Image Reconstruction and Data Analysis
The codes for image reconstruction and data analysis were written in Matlab 2017b (The Mathworks Inc. Natick, MA, USA) and executed offline. The sampled k-space data in the computer simulation and in the ex vivo and in vivo experiments were reconstructed using NuFFT (34) with 2x oversampling rate and a kernel width of 5 pixels. Iterative density compensation was performed to estimate the density function at each k-space point and used for reconstruction (36). The k-space data obtained with a healthy volunteer were reconstructed at four different TEs (32, 52, 62 and 70μs) with four different RSPI (0.007, 0.016, 0.023, and 0.030).

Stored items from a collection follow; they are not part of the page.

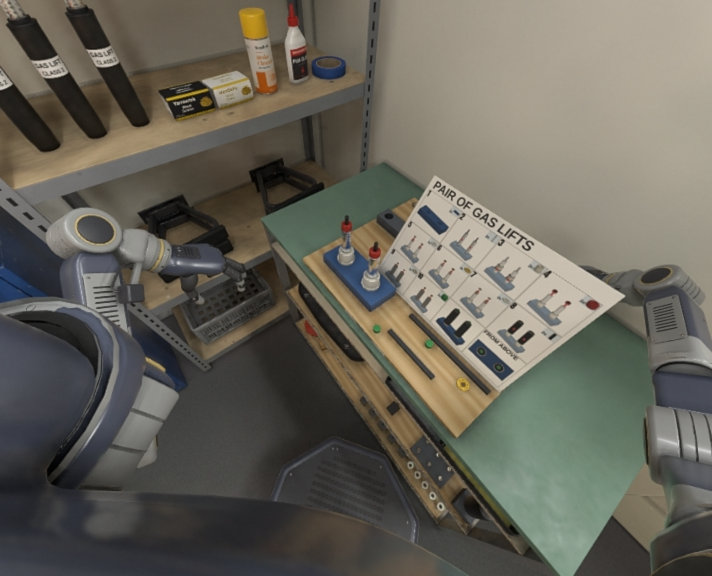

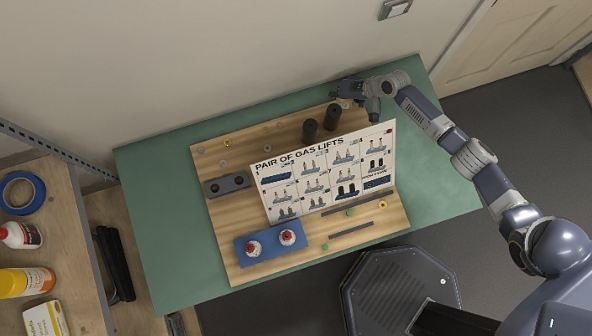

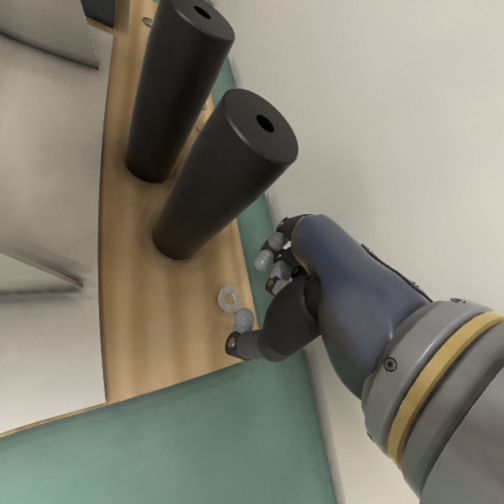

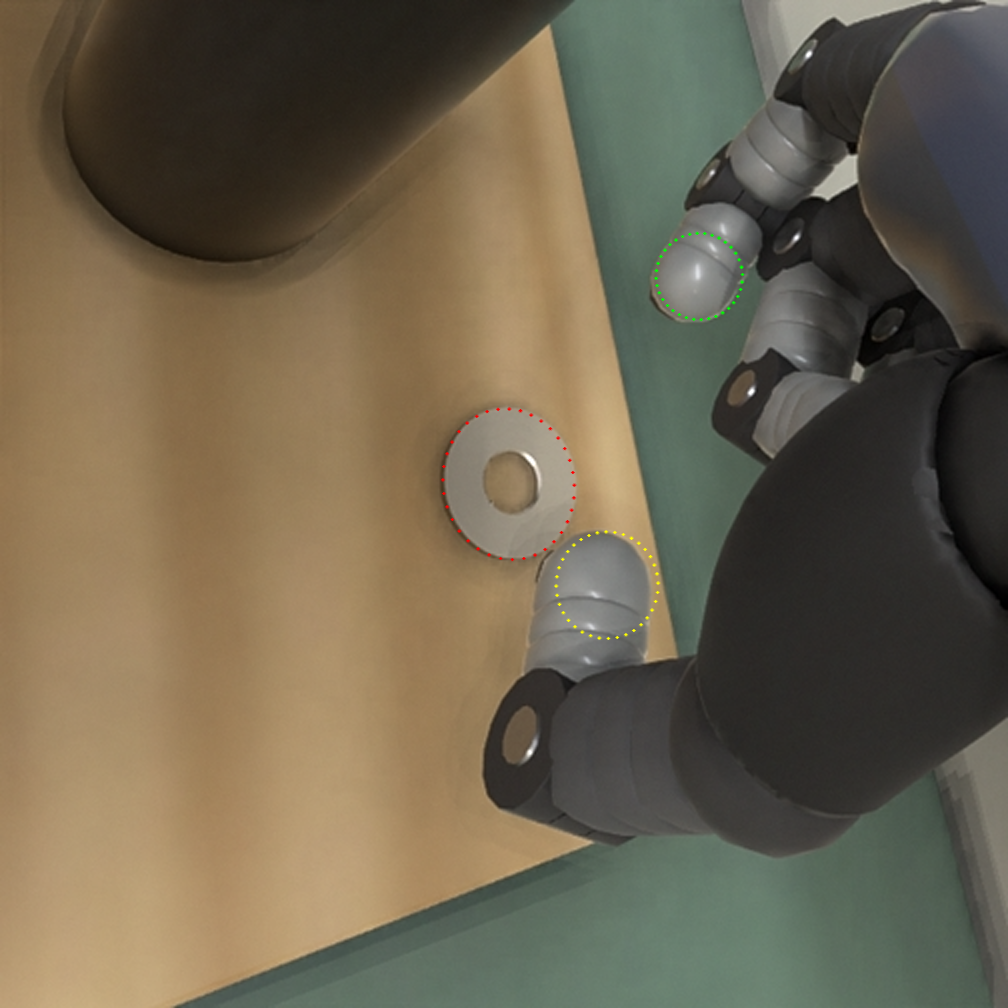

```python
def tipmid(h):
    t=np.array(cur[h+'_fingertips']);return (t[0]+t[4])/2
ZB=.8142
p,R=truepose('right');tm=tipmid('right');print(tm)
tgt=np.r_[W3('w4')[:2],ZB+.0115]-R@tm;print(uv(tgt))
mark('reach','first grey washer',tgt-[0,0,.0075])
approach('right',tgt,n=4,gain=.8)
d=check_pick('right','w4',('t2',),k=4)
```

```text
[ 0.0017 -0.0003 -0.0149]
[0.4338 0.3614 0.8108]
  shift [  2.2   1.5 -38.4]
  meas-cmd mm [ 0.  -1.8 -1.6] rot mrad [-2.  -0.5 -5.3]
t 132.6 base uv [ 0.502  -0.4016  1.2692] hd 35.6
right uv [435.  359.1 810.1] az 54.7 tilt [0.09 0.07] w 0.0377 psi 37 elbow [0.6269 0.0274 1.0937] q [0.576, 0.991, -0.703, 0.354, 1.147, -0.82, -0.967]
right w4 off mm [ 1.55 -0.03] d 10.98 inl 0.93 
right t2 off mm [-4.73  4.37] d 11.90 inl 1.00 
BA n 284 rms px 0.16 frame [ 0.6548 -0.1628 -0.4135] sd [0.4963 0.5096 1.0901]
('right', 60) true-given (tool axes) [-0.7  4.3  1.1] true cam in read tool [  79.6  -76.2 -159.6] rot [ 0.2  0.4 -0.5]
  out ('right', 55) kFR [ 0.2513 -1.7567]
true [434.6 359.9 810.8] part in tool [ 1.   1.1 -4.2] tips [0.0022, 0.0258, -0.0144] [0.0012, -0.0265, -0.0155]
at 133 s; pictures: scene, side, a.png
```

Quantitative evaluation of T2* was performed on each phantom and specimen. T2* values were obtained using a Levenberg-Marquardt fitting algorithm based on a single-component model. Contrast-to-noise ratio (CNR) measurements were performed to evaluate the different imaging techniques in the computer simulation and in the in vivo experiment with a healthy volunteer. The CNR between myelin and the surrounding tissue was calculated as their signal difference divided by background noise. In the computer simulation, CNR was calculated between global white matter/myelin segment and gray matter segment. In the in vivo experiment, the CNRs were calculated by repeating the measurement four times in the local ROIs near the left-posterior part of the brain.
Results
Computer Simulation
Figure 3–b shows the result of the multi-spoke IR imaging simulated at the nulling point of white matter with 1, 11, 21, 31, 41, 51, or 61 spokes per IR, using the IR-PRUTE, IR-HE (i.e., with conventional sequential sampling scheme), or IR-IHE. As shown in the figure, at a high number of spokes per IR, signal intensity and contrast of myelin in the IR-PRUTE and IR-HE notably deviate from the reference standard (1-spoke per IR), while the IR-IHE exhibits much improved myelin images with less imaging artifacts. In Supporting Information Figure S1–a, IR-IHE shows consistently accurate lesion detection, depicting similar morphology of lesions compared to the reference standard, while IR-PRUTE and IR-HE show the lesions deviated from the reference standard (1-spoke per IR) in its shape and intensity at a high number of multi-spokes.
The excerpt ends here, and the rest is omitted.